杜日笙方才見小命不保,一顆小心撲通撲通亂跳,現在見危機被解,稍微定了下來,心想:“這道人本來就要衝著鼎華宮而來,我現在暴露了鼎華宮弟子的身份,他修為高我千千倍,若真的要殺我,我怎麼也擋不了。如果要死,我杜日笙才不要死得那麼孬種。”他想清楚了,突然大笑道:“好啊,好!”

在場之人皆不知道這鼎華少年為何突然大叫起來,齊刷刷向他看去。杜日笙站起來道:“哎呀呀,今日醉仙樓裏來了這麼多好漢,小生沒有好好招呼,有失地主之誼啊。”

眾人聽了,哈哈大笑,那富家哥兒一身溫軟的長袍,英俊清秀,說自己小生尚可,但是眼前這不起眼的小少年,也說自己小生,這就未免可笑了。

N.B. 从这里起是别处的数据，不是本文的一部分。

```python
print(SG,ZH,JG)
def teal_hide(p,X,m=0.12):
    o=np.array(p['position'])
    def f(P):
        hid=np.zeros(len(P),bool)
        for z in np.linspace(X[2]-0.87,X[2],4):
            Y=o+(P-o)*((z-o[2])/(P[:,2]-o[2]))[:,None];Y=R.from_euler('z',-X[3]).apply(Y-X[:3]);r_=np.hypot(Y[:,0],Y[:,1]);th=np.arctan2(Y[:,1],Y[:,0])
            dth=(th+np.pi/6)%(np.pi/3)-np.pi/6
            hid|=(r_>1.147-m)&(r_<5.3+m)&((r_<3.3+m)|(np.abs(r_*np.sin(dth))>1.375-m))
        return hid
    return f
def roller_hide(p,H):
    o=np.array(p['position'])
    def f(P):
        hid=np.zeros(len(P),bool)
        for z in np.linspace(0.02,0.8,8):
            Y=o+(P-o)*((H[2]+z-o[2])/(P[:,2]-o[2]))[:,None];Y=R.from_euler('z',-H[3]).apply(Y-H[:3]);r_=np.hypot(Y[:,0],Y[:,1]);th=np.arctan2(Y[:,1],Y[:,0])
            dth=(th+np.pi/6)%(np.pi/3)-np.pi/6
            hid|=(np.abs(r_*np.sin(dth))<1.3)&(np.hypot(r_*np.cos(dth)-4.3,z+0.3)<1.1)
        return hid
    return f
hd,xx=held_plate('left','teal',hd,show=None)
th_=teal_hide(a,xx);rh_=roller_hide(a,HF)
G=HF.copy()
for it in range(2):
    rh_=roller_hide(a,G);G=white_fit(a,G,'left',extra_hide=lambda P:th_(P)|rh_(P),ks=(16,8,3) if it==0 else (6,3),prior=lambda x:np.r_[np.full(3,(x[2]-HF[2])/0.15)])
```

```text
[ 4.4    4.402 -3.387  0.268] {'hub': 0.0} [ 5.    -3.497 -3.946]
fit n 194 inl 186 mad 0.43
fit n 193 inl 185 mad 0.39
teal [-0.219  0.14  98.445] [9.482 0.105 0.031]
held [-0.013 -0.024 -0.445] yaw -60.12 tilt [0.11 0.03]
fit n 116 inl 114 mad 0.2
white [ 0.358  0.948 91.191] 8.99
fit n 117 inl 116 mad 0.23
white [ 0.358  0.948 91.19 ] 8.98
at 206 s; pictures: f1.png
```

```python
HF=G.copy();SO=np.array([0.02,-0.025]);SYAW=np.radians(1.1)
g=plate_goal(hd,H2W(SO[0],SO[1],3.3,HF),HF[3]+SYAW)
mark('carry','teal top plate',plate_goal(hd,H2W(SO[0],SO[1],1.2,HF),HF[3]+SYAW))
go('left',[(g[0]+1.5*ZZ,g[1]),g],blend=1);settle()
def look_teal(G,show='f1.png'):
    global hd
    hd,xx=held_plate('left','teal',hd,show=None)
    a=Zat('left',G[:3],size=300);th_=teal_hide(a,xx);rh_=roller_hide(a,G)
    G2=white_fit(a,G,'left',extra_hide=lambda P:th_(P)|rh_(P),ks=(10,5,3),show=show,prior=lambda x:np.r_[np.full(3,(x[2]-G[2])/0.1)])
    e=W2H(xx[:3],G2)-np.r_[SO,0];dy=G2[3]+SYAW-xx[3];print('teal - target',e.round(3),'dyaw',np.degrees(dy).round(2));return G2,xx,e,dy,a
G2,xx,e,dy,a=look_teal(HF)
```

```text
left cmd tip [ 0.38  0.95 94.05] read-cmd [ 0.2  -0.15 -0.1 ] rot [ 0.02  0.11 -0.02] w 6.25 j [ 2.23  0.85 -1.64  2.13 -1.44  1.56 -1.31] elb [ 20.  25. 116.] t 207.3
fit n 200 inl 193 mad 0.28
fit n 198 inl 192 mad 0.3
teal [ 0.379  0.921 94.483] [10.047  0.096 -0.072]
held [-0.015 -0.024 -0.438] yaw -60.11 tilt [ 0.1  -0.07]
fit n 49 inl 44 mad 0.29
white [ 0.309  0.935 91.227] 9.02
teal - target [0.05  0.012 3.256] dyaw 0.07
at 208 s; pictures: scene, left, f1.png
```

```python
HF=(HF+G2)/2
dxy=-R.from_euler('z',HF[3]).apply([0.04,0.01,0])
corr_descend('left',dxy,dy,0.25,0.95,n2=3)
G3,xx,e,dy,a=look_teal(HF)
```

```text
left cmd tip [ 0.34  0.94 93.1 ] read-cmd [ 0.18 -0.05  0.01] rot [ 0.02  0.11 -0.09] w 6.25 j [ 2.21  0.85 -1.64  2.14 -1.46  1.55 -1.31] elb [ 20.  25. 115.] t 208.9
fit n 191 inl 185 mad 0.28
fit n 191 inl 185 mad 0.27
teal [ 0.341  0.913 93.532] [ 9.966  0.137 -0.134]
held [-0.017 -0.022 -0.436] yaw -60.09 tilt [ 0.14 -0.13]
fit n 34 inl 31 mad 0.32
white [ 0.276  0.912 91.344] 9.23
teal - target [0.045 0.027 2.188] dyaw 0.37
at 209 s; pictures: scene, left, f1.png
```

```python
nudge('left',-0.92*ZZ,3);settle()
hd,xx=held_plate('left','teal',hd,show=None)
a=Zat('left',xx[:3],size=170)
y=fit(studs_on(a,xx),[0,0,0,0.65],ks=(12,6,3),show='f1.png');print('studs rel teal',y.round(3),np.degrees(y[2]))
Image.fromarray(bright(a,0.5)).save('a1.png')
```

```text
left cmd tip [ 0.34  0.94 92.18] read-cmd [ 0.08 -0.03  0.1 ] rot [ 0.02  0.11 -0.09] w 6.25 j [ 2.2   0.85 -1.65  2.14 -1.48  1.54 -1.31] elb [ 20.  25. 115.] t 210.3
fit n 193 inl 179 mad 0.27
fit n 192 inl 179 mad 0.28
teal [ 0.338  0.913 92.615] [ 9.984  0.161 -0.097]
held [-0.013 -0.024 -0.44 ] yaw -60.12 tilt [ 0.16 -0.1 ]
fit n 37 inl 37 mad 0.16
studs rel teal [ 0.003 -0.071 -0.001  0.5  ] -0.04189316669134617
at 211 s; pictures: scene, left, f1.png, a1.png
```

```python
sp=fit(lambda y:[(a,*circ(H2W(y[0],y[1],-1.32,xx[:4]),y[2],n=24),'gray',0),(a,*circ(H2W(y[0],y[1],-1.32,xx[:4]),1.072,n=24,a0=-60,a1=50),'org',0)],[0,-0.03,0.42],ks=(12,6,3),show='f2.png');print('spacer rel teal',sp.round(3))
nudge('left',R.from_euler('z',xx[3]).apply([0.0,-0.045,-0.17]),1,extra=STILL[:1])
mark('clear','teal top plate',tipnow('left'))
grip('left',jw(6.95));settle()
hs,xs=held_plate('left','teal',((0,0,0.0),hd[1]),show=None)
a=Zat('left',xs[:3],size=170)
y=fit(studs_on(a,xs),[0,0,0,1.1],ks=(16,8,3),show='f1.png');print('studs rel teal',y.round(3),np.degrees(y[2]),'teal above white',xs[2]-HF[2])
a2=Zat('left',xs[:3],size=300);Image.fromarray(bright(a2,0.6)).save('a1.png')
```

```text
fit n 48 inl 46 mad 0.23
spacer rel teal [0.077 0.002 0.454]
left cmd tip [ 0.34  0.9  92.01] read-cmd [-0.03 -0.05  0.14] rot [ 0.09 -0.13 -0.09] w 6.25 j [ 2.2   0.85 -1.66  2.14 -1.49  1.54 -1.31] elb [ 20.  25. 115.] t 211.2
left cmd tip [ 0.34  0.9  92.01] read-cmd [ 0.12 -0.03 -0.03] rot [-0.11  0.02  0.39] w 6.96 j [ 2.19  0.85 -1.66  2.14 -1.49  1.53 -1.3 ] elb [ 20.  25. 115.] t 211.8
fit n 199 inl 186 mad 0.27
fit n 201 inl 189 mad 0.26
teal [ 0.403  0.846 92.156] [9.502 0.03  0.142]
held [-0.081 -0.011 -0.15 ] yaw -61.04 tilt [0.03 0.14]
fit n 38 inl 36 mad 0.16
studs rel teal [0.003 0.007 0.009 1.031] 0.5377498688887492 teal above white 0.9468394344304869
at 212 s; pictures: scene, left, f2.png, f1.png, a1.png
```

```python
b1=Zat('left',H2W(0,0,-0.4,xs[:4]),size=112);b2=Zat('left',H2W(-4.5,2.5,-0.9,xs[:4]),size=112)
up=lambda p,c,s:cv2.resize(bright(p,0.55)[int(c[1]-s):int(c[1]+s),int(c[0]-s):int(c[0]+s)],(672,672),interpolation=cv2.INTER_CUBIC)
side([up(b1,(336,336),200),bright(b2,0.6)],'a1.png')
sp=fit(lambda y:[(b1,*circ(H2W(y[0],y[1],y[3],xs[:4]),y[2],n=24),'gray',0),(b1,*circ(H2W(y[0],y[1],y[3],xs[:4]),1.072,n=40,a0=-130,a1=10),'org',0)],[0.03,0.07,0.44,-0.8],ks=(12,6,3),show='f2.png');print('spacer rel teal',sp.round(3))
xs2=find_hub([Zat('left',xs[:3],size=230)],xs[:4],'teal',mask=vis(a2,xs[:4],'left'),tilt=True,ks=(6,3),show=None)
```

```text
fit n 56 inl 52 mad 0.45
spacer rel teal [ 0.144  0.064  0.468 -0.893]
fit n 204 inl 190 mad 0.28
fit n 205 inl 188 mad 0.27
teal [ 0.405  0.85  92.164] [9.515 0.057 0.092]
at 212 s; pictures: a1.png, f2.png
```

杜日笙待眾人笑聲漸漸消停了,才繼續說道:“本來大家在這裏喝喝茶,聊聊天,泡泡小妞不好嗎?”富家哥兒聽了杜日笙最後一句話,聳肩笑了,才聽他繼續說道:“但是偏偏有人在這裏搗亂。”他這話指向甚是明確,大家不用想也知道是誰,“還想打上鼎華宮,現在鼎華宮弟子我在這裏,你能奈何我怎麼樣?”眾人一聽,又笑,亂吼道:“方才若不是旁人救了你,早就被人家打死了。”

“我乃是鼎華宮最末的弟子,拜師沒兩天,什麼狗屁都沒學會,隻會罵狗屁。”在場的人都活了一把歲月了,好久沒聽見這般粗俗混噩的髒話,以為他是在說,“我什麼也不會,隻會說些粗話,特別是喜歡罵狗屁那個詞”,卻隻有少些人才知道這少年是在說“我什麼也不會,隻會罵‘狗屁’那個人”,這樣一來,他是把三聖道人罵作“狗屁”了。

三聖道人是無意得到手中這根金紅鐵棒,但腦袋並不靈光,要不然他當時也不會為了這根鐵棒殺了師兄,弑了師弟,本來三聖大王乃是指師兄弟三人,為了一根鐵棒,現在卻隻落得他一人,所以,三聖道人絕頂要最大發揮沾著師兄師弟鮮血鐵棒的作用,要用它打上鼎華宮,取得天下第一,方能抵過自己殺兄弑弟的罪孽。

雖然他聽不出這鬼扯少年在暗罵自己,但他並不想聽這少年繼續鬼扯下去,對著他動了動手中的鐵棒,嚇得杜日笙跳到富家哥兒身後。眾人哄堂大笑,唯有老者獨自搖頭。

杜日笙見沒事,挺著胸踱步從富家哥兒身後走了出來道:“可是鼎華宮頂著天下第一的名頭也有好長的一段日子了,是不是浪得虛名呢,我就不知道,反正在座的各位所屬的宗派卻沒能拿到這個名頭。”

三聖道人捏著兩指,捋了捋他尖銳的胡子,道:“好說,我今日來,正是為了這名頭來,我要打得鼎華宮的祖師爺都嚇出來,恭敬得雙手把天下第一的名頭奉送給我三聖大王的蟠道宗。”